Большинство слепо последовало за Джонсом туда, куда он их направил, — на смерть. Некоторые, умирая, благодарили Джонса за избавление, другие напоследок спокойно обнимались и прощались друг с другом. Мало кого приходилось заставлять принимать яд. Оружие шло в ход редко. Плачущим младенцам медсестры впрыскивали яд прямо в открытый рот.
Выпив отраву, обреченные на смерть уходили с веранды и устраивались на ближайшей площадке. Здесь им давали последнее указание — лечь вниз лицом, всем в один ряд.
После непродолжительной агонии все затихали. Охранники проходили вдоль рядов и носком ботинка подвигали трупы, выравнивая линию.
Джонс охрип от крика, пересохшие губы едва шевелились, от амфетамина с него градом катился пот, и вся одежда на нем промокла. Он бесновался на ярко освещенном помосте, а лица умирающих проплывали мимо него и растворялись во мраке.
Я не знаю, что еще сказать этим людям, хрипел он, как будто сам себя убеждал. — Меня лично смерть не страшит.
Стоны умирающих раздражали его, но особенно не нравился ему детский плач.

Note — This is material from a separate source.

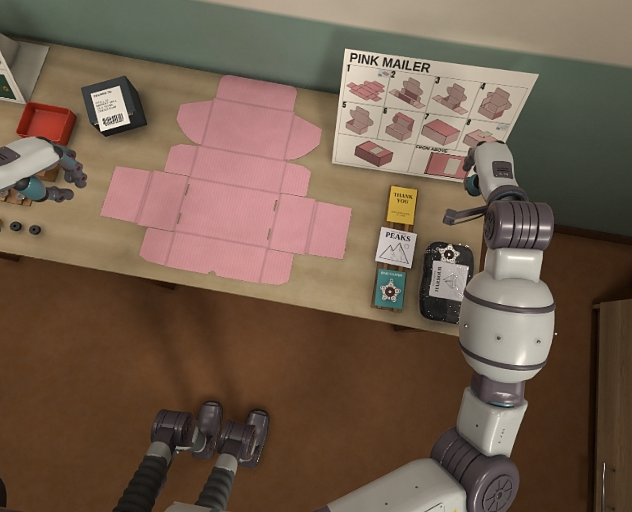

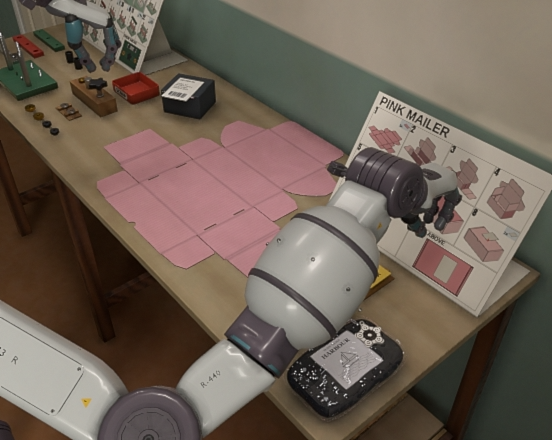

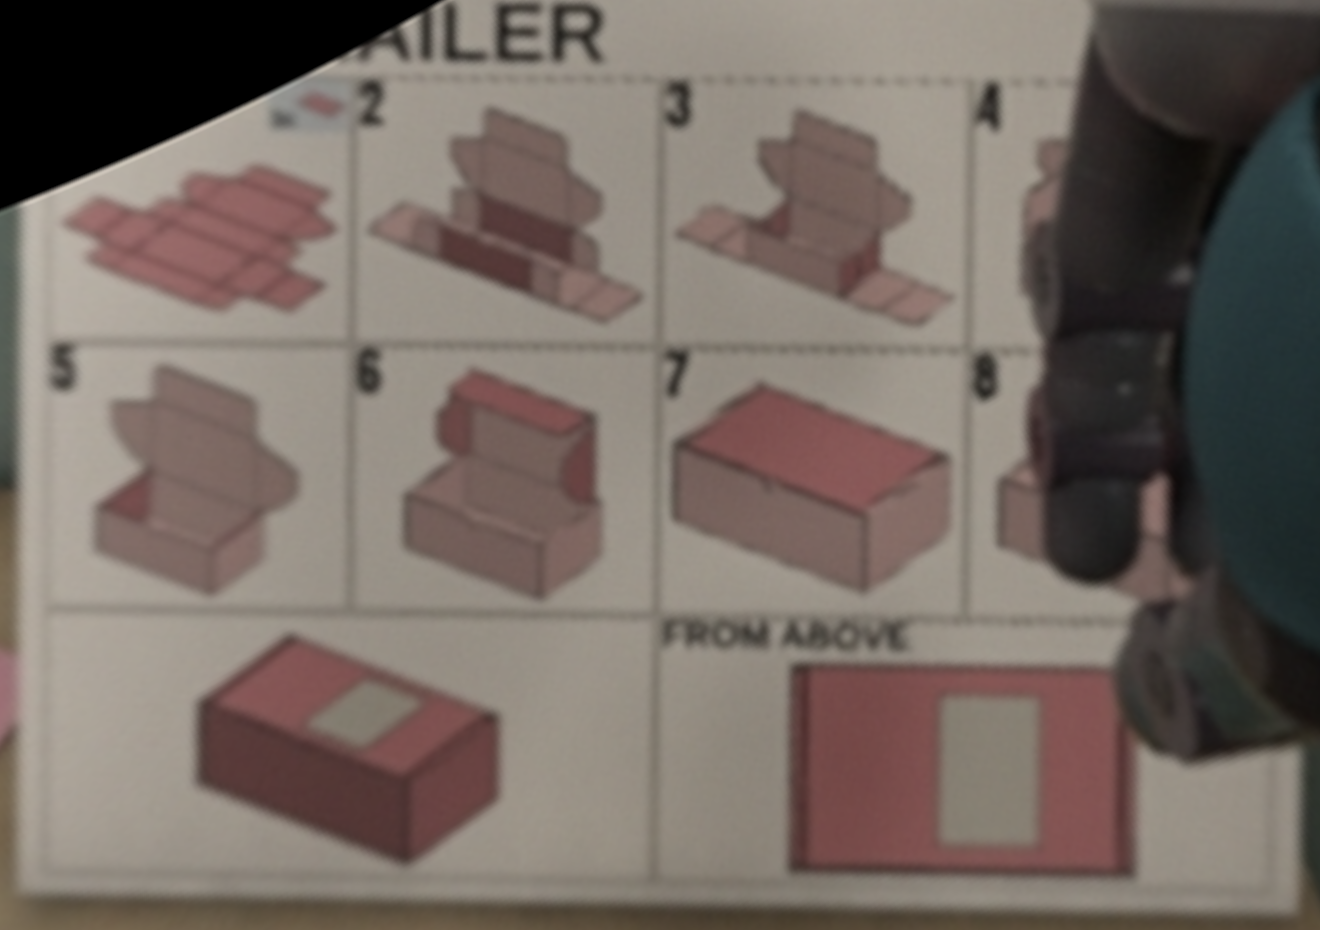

Хоть бы все это скорее кончилось! Поторапливайтесь! — подгонял он людей. — Мы пытались защищаться, мы пытались дать новое начало, но теперь поздно. Разве мы не черные? Разве мы не гордые? Разве мы не социалисты? — спрашивал сам себя белый проповедник, и глаза его загорались. — Так кто же мы?
Долгая ночь укрыла своим пологом поселение смерти. А когда рассвело, единственными звуками здесь были крики птиц в зарослях да перебранка обезьян на деревьях.